Japanese Maple


By Clive James (1939-2019), broadcaster and writer
Illustrated by Jef Franssen


In 2011 Clive James wrote:
In January 2010 in Cambridge, I got hauled in for kidney failure.
I was immediately diagnosed with everything else as well, including several lung diseases and a version of leukemia that is supposed to develop slowly but in my case couldn't wait to get started, mainly in my lungs.
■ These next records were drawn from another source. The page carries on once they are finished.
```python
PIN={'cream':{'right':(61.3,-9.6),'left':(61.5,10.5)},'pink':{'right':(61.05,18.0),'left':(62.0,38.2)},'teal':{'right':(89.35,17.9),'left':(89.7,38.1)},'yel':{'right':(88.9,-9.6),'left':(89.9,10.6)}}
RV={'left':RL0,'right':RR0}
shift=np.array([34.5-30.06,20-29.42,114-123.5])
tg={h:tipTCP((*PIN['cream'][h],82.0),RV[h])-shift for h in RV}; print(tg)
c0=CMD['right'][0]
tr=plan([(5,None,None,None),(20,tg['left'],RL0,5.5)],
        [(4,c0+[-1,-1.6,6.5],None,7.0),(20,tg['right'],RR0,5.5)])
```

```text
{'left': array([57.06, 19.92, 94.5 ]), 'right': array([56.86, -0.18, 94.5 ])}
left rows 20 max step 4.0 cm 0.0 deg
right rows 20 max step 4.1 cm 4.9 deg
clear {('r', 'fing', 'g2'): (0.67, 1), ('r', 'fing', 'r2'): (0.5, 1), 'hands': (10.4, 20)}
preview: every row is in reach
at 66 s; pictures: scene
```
In September 2014 he wrote:

Japanese Maple


Your death, near now, is of an easy sort,
so slow a fading out brings no real pain.
Breath growing short
is just uncomfortable. You feel the drain
of energy, but thought and sight remain.

Enhanced, in fact. When did you ever see
so much sweet beauty as when fine rain falls
on that small tree
and saturates your brick back garden wall,
so many Amber Rooms and mirror halls?

Ever more lavish as the dusk descends
this glistening illuminates the air:
It never ends.
Whenever the rain comes it will be there,
beyond my time, but now I take my share.

My daughter's choice, the maple tree is new.
Come autumn and its leaves will turn to flame.
What I must do
is live to see that. That will end the game
for me, though life continues all the same:

Filling the double doors to bathe my eyes,
a final flood of colors will live on
as my mind dies,
burned by my vision of a world that shone
so brightly at the last, and then was gone.